Когда вас представляли в Москве, то многократно подчеркивали, что вы – очень израильский художник. Ощущаете себя так?
– Нет. Я не чувствую себя израильским художником. Я израильтянин, потому что родился в Израиле. Я связан со страной, но мое искусство – нет. Я взращивал его внутри себя, и многие годы очень сильно отличался от других художников здесь. Вероятно, были художники, которые оказались под моим влиянием и пошли по моим стопам, но в целом я не попал в струю израильского искусства. У меня нет цели стать «национальным» художником. Я не беру местные темы, не занимаюсь израильской историей. Я работаю с общечеловеческими ценностями, которые принадлежат всем. Поэтому, когда я приезжаю в Москву, Брюссель или Сан-Франциско – я говорю с людьми на их языке, приношу образы, которые принадлежат всем нам как людям.

Есть ли вообще израильское искусство как таковое?
– Нет ничего, что бы развивалось в Израиле отдельно от мировых трендов. Но если говорить о какой-то черте, то в израильском искусстве есть что-то очень неопределенное, свободное и очень неформальное. Я же люблю немного другое – более дотошное внимание к деталям. Я люблю художников, которые работают с цветом, мне нравится граффити, современное африканское искусство. Из современников люблю английского художника Дэвида Окни, а из прошлых эпох – Матисса и Пикассо. Концептуальное искусство, минимализм я не люблю, хотя и читаю об этих направлениях, интересуюсь ими.

Какие у вас сейчас творческие планы?
Я очень люблю создавать уличные скульптуры. В Израиле свыше полусотни моих скульптур. Чтобы сделать что-то значительное, нужно, чтобы выделили место, большой бюджет. Это совсем не то, что сидеть в студии! Ты должен планировать архитектурные решения, тесно работать с приглашающей стороной. Я работал в Англии, в Европе, но в последнее десятилетие больше всего на Дальнем Востоке: в Сингапуре, Тайване, Корее, Таиланде. У них есть деньги и открытость к скульптуре.
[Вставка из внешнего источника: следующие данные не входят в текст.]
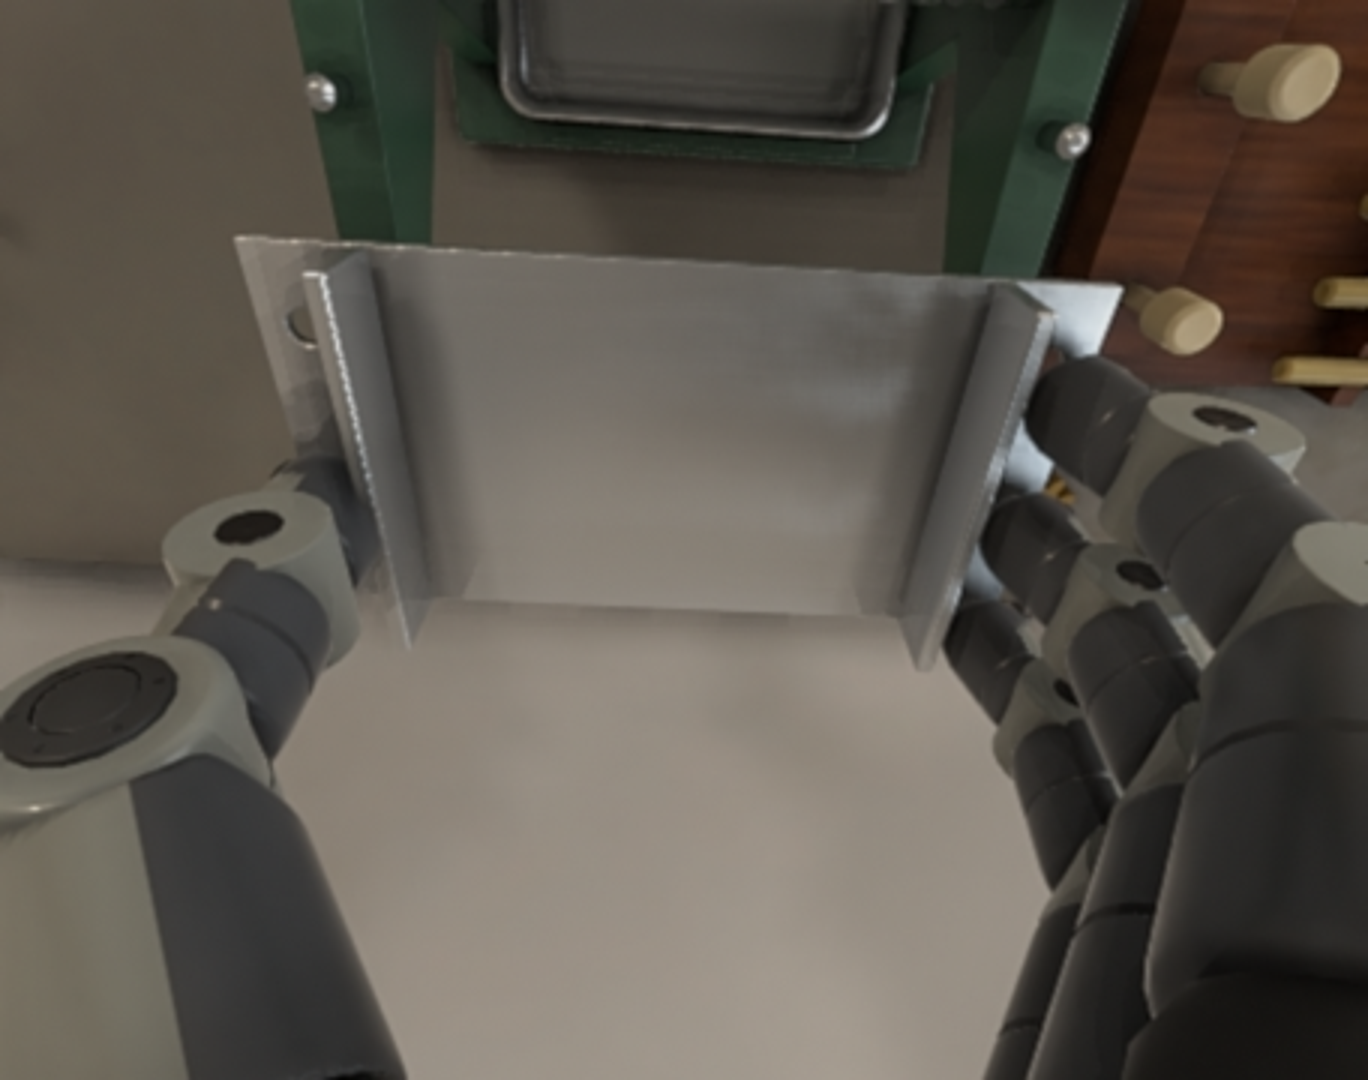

Вместе с тем есть вещи, которые я делаю исключительно для себя. Сейчас я вернулся на 30 лет назад и вновь начал рисовать: даю уроки на дому, фиксирую на бумаге прошлое. Я чувствую, что должен еще кое-что успеть, прежде чем уйду из этого мира. Когда творишь, движешься не линейно, а по кругу. Так что, возвращаясь к прошлому, я замыкаю круг. Сегодня меня узнают преимущественно по скульптуре, но мне есть что сказать и через рисунок. Думаю, позже эти мои работы получат известность.